Vascular Biology Institute and Molecular and Cellular Pharmacology Receive $2M Grant

The Miller School’s Vascular Biology Institute and Department of Molecular and Cellular Pharmacology have been awarded a $2 million grant from the National Heart, Lung and Blood Institute, part of the National Institutes of Health. The grant will support a translational research program that combines gene therapy with engineered stem cells for the treatment of cardiovascular disease.

Keith A. Webster, Ph.D., FAHA, the Walter G. Ross Distinguished Chair in Vascular Biology, professor of molecular and cellular pharmacology, director of the Vascular Biology Institute and principal investigator on the grant, received the award notice this month.

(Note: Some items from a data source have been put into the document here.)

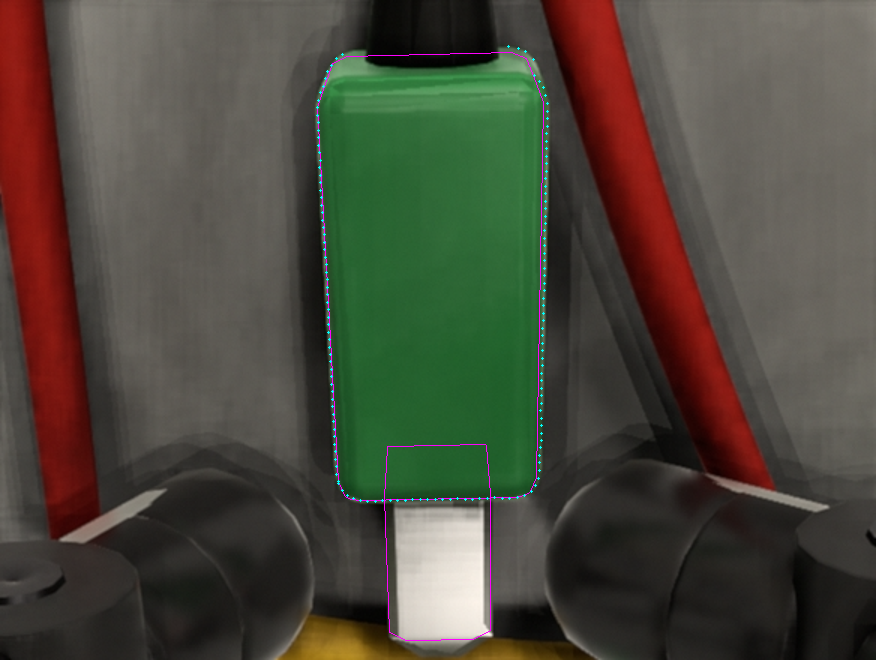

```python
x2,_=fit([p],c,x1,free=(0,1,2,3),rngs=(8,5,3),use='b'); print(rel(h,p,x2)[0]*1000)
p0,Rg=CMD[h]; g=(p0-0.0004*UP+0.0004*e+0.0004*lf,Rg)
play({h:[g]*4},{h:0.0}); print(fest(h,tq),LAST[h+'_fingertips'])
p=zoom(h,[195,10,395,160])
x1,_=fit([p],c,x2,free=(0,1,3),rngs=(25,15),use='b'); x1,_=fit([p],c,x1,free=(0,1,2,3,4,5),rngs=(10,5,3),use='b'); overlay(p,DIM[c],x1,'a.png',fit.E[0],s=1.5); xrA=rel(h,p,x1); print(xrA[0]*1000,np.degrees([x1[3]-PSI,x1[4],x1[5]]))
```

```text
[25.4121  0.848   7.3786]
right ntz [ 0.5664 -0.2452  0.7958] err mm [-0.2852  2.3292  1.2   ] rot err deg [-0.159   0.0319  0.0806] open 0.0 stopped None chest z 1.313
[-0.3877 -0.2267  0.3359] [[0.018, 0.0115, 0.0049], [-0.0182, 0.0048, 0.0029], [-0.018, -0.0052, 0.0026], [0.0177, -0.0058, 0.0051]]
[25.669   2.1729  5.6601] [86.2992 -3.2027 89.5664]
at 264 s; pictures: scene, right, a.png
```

“This unique program uses UM-proprietary technology involving a new regulatory gene switch called “conditional silencing” to deliver hypoxia-regulated angiogenic factors to cardiac and skeletal muscles in adeno-associated viral (AAV) vectors,” said Dr. Webster. “These funds will steer the program from basic pre-clinical studies to clinical trials.”

Dr. Webster explained that the gene switch allows, for the first time, safe and effective delivery of these growth factors to ischemic muscle. “Because expression is long term but tightly regulated by ischemia, it promotes arteriogenesis as well as angiogenesis, and the therapy is safe because gene expression is extinguished as soon as the tissue is reperfused, thereby eliminating potentially harmful angiogenic stimuli from normal tissues.”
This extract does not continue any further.